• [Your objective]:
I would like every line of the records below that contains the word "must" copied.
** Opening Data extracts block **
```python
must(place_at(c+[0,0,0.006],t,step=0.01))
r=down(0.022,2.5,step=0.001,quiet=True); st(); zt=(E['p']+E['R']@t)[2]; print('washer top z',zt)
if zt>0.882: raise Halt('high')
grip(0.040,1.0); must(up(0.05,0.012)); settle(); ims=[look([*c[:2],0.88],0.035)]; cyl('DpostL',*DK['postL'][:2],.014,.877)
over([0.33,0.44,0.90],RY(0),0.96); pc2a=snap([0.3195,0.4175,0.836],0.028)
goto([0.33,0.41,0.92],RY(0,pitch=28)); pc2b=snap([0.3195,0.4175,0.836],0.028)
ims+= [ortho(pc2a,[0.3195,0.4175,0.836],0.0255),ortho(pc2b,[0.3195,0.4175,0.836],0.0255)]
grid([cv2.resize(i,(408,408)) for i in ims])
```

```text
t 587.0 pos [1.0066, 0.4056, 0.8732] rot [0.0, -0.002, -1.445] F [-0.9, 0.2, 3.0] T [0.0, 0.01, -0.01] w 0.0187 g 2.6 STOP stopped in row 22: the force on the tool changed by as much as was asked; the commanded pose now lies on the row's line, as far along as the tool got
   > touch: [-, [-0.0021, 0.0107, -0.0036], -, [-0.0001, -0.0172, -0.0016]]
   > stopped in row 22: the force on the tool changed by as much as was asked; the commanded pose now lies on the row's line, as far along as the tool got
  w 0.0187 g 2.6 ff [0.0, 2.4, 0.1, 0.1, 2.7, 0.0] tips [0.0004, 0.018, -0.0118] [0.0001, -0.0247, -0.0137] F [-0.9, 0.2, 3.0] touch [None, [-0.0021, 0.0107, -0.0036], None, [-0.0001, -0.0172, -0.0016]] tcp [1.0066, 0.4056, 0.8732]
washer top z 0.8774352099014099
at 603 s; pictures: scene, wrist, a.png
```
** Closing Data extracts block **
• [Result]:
must(place_at(c+[0,0,0.006],t,step=0.01))
grip(0.040,1.0); must(up(0.05,0.012)); settle(); ims=[look([*c[:2],0.88],0.035)]; cyl('DpostL',*DK['postL'][:2],.014,.877)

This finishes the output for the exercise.